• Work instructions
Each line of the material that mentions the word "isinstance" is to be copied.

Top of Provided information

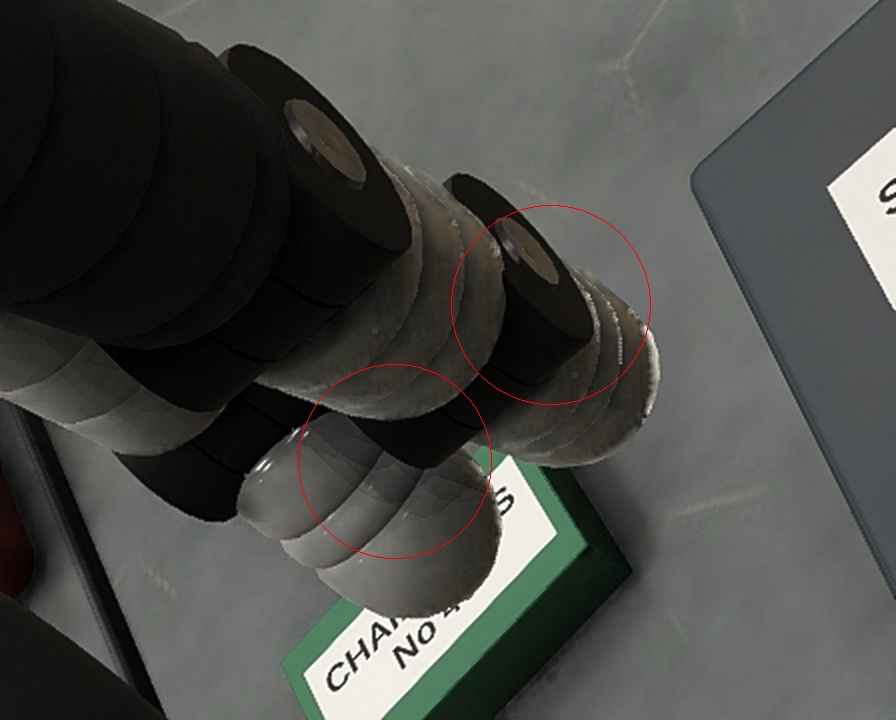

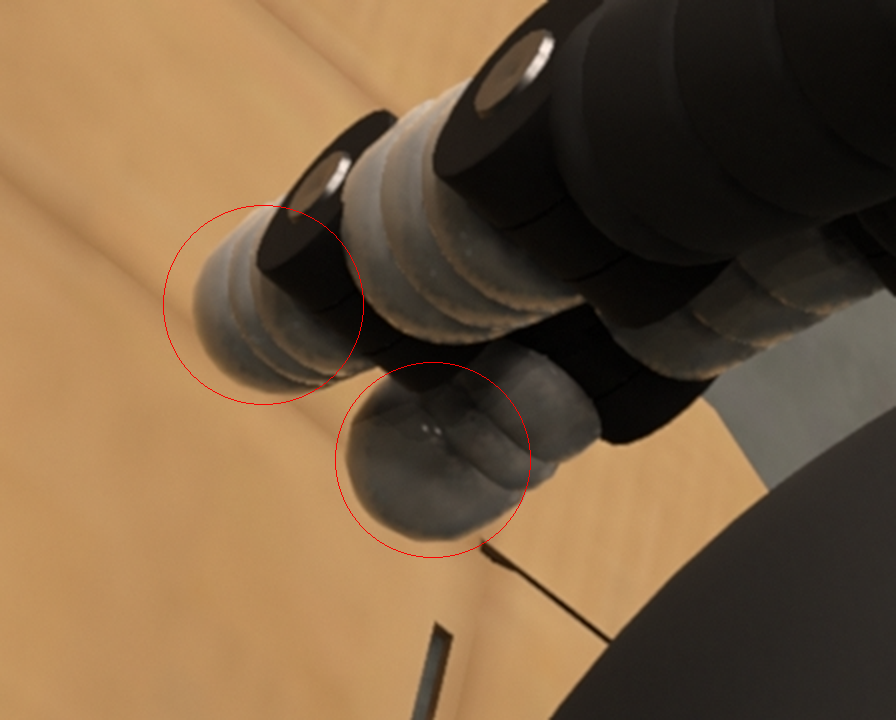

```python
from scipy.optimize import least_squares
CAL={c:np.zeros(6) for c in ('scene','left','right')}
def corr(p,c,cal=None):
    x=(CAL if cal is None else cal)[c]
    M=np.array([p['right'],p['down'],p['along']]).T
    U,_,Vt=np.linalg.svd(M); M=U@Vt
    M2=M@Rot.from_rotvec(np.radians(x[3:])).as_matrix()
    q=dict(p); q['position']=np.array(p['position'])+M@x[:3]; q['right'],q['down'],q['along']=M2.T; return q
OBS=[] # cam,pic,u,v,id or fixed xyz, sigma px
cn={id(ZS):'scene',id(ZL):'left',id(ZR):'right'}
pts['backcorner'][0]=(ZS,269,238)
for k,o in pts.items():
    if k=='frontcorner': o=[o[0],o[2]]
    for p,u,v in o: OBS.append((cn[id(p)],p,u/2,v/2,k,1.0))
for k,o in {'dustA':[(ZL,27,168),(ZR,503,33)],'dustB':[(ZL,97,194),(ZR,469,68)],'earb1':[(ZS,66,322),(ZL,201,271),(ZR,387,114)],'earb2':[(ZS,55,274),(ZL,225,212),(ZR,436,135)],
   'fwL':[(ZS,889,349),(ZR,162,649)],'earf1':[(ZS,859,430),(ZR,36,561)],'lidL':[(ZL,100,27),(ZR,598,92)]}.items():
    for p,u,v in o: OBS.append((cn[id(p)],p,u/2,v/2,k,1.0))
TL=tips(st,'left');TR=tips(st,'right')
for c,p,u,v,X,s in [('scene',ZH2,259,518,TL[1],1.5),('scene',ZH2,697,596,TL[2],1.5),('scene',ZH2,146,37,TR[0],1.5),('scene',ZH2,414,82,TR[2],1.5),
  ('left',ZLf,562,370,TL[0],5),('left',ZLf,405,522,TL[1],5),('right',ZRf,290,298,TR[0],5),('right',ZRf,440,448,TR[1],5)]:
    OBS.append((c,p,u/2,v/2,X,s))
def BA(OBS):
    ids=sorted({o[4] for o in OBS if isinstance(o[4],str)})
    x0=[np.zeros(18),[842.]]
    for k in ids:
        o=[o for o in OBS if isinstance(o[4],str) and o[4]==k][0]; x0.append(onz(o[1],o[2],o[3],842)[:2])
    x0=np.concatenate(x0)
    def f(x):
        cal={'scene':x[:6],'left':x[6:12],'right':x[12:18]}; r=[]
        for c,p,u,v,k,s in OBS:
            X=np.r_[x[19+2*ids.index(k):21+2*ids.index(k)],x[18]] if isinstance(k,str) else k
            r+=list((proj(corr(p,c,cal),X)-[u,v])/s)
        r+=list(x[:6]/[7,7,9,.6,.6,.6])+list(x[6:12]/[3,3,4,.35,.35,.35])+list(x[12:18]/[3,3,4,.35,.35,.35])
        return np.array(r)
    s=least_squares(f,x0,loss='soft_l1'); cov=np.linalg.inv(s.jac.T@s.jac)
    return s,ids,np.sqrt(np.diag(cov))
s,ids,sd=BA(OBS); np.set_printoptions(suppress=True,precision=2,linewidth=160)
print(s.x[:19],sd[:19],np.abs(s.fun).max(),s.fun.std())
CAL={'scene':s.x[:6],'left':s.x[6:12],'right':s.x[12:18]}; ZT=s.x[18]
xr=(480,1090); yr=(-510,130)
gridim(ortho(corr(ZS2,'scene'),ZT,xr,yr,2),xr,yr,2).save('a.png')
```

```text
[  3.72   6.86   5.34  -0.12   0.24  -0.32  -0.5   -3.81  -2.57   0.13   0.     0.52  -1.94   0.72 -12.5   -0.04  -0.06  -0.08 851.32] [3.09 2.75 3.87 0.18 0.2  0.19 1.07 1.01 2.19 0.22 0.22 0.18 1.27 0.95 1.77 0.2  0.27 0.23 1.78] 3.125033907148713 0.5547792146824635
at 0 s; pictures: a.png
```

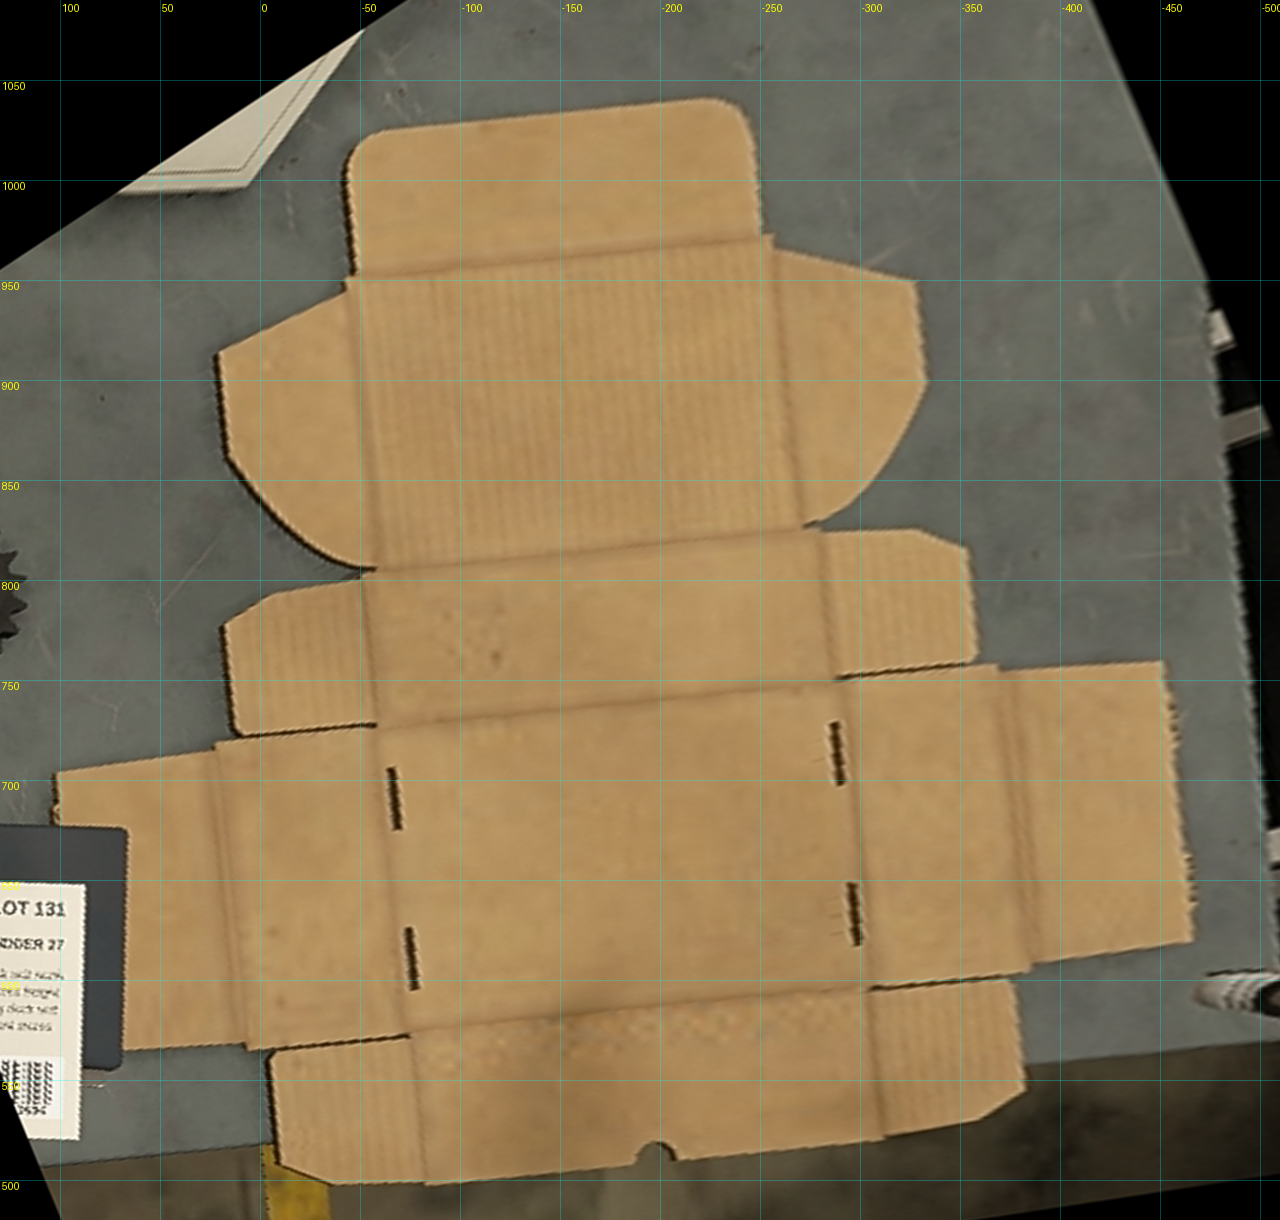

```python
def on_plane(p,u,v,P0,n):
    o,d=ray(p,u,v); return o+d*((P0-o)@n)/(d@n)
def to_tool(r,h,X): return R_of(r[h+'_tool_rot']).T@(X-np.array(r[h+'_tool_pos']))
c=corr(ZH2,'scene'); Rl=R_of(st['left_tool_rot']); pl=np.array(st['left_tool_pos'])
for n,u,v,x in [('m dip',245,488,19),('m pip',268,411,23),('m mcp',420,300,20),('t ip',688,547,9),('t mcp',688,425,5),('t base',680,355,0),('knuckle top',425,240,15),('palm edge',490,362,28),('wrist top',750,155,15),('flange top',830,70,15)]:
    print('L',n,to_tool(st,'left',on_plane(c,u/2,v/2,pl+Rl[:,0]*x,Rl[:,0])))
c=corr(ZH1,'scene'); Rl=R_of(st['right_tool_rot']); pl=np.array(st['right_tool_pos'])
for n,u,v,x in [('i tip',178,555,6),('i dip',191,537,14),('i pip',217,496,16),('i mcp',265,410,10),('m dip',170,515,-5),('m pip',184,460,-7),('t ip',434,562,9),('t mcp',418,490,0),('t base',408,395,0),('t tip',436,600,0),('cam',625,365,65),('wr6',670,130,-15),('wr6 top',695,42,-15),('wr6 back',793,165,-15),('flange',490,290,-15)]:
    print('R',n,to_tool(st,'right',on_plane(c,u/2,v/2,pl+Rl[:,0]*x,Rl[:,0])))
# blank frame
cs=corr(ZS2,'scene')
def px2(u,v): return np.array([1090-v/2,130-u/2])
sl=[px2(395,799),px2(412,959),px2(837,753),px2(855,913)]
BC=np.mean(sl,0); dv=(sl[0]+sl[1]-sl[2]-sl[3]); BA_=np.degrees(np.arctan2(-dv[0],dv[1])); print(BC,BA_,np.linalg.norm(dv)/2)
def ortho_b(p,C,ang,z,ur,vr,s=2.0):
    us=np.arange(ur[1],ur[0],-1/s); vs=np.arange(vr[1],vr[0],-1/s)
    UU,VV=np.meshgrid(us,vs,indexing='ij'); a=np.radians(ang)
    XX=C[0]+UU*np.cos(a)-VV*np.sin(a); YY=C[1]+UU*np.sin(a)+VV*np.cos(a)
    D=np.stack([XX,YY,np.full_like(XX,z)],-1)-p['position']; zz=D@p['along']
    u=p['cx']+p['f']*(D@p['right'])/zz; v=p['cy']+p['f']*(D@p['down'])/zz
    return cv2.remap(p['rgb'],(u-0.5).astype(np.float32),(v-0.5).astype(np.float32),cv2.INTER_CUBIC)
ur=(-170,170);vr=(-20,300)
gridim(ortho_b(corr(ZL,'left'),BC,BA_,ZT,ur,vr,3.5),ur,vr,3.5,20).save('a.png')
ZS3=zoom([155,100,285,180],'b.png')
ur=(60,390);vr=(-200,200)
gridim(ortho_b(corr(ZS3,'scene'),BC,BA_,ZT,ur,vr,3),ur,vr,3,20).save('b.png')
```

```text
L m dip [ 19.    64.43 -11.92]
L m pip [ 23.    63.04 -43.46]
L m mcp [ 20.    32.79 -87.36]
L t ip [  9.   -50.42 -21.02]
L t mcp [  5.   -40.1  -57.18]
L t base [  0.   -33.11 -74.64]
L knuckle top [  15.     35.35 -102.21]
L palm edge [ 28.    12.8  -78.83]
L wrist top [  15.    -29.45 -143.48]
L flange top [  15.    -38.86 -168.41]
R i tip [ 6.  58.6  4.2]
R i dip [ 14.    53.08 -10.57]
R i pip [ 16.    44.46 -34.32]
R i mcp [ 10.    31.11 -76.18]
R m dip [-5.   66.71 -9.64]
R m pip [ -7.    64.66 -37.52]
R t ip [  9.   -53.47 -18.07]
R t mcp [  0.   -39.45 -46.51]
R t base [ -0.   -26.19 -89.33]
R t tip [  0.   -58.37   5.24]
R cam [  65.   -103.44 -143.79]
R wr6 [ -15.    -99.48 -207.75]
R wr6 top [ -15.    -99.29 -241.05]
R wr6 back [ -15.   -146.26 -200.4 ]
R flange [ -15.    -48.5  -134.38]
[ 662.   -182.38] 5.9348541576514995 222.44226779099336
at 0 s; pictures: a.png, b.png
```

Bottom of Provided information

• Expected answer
    ids=sorted({o[4] for o in OBS if isinstance(o[4],str)})
        o=[o for o in OBS if isinstance(o[4],str) and o[4]==k][0]; x0.append(onz(o[1],o[2],o[3],842)[:2])
            X=np.r_[x[19+2*ids.index(k):21+2*ids.index(k)],x[18]] if isinstance(k,str) else k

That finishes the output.